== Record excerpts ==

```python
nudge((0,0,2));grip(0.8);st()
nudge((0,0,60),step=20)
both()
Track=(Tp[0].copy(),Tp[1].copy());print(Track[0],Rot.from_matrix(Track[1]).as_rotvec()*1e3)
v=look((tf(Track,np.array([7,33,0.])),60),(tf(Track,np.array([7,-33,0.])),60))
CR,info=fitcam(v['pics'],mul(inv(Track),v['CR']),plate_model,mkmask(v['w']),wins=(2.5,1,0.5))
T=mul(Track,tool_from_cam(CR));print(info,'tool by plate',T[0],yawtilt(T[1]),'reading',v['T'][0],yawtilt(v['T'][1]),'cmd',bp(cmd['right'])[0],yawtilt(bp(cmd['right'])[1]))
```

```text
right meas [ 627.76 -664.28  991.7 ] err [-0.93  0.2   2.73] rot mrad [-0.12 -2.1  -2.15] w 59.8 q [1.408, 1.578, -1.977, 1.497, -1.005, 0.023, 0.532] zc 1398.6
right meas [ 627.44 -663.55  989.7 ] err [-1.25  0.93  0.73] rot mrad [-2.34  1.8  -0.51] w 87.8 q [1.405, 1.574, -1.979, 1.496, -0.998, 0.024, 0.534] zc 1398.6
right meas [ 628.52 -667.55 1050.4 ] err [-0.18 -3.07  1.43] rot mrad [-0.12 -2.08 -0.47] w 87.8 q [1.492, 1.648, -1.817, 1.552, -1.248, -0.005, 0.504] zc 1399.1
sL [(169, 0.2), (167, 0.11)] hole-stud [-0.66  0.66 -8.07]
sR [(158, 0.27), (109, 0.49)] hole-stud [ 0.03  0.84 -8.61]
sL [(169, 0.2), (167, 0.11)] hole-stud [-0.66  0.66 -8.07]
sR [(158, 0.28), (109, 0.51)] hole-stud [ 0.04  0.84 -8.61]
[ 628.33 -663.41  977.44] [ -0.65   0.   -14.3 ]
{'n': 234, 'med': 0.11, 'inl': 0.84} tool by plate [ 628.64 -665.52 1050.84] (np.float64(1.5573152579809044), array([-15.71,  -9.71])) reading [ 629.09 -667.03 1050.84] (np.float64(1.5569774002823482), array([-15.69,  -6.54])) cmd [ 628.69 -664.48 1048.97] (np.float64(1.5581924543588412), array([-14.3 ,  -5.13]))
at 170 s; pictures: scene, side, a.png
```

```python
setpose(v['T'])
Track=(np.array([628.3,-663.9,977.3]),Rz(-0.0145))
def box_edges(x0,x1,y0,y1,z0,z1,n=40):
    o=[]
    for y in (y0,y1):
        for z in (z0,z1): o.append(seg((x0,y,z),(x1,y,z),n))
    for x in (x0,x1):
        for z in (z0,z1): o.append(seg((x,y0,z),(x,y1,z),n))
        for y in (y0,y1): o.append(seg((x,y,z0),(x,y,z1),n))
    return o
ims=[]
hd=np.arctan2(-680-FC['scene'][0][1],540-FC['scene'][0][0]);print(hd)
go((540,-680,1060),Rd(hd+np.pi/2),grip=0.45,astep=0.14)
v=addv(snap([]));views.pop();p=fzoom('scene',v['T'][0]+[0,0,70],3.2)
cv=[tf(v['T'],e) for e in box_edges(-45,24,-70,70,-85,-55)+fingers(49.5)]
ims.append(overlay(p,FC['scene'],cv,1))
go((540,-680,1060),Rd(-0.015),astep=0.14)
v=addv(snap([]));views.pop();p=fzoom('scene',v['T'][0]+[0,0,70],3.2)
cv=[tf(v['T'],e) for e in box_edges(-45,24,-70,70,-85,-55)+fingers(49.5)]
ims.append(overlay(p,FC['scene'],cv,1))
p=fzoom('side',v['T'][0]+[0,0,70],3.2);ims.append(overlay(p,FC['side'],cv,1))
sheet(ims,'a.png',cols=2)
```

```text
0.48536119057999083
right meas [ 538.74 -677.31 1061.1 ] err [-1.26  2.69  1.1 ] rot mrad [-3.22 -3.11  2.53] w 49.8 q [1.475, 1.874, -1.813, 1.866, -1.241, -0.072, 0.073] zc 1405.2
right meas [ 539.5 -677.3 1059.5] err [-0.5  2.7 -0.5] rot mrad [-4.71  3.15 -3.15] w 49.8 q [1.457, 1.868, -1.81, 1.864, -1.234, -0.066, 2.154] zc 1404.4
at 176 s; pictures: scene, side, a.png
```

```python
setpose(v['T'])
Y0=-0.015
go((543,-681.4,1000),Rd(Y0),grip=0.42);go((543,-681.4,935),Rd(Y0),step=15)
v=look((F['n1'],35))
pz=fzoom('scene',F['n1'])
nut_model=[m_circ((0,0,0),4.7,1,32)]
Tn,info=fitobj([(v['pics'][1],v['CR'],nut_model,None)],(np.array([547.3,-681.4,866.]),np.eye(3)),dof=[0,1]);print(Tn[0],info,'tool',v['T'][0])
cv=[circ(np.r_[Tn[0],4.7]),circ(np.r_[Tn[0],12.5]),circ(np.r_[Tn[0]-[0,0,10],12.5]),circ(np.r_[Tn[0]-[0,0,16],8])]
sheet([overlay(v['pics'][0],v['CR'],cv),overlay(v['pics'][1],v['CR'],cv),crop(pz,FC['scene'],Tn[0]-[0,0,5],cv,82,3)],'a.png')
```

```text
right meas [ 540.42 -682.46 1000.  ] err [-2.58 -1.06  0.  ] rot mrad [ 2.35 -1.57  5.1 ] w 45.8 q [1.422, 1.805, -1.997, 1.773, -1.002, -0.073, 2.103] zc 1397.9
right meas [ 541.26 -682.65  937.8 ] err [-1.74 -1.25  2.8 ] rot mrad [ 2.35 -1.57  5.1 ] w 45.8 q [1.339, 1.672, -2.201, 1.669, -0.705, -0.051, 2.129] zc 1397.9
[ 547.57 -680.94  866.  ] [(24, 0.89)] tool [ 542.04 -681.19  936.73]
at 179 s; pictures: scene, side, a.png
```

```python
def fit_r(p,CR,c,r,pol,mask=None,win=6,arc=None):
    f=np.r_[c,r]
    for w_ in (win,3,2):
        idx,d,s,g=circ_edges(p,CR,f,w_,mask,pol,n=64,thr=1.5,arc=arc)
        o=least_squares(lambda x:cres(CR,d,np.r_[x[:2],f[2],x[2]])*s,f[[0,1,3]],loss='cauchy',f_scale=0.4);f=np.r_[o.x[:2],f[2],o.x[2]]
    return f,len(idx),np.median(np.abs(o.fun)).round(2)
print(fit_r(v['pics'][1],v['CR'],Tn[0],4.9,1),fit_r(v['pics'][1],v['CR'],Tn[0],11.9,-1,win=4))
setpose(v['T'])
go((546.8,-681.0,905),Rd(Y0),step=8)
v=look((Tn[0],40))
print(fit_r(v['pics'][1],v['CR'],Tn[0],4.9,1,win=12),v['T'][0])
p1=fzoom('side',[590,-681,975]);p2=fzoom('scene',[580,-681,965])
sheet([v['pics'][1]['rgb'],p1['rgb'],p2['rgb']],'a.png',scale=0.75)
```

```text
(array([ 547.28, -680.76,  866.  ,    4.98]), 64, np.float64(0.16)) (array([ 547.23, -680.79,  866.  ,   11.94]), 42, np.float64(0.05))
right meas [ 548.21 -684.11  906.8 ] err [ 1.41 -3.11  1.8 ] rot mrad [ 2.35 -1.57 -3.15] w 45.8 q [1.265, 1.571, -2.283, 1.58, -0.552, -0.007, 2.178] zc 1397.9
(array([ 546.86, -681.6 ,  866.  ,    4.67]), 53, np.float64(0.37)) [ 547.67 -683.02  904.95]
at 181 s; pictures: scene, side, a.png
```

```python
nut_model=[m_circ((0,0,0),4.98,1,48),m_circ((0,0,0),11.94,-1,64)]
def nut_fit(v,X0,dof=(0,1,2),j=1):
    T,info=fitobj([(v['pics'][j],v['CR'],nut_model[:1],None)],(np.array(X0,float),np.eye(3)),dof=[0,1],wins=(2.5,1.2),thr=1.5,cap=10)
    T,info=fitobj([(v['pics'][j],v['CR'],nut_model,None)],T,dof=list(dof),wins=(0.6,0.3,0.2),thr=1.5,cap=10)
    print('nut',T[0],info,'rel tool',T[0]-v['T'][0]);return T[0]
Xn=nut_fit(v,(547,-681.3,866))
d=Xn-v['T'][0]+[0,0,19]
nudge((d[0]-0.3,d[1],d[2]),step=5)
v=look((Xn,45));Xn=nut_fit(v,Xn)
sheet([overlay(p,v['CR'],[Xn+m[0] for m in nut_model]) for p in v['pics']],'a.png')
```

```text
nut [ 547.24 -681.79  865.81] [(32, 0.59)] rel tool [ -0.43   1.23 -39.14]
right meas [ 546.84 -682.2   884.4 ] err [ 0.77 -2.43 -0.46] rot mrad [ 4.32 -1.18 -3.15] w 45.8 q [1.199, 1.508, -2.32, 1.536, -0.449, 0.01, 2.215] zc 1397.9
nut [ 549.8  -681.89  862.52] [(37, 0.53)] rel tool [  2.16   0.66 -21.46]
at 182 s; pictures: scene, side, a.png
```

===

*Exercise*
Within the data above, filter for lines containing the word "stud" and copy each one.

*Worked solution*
sL [(169, 0.2), (167, 0.11)] hole-stud [-0.66  0.66 -8.07]
sR [(158, 0.27), (109, 0.49)] hole-stud [ 0.03  0.84 -8.61]
sL [(169, 0.2), (167, 0.11)] hole-stud [-0.66  0.66 -8.07]
sR [(158, 0.28), (109, 0.51)] hole-stud [ 0.04  0.84 -8.61]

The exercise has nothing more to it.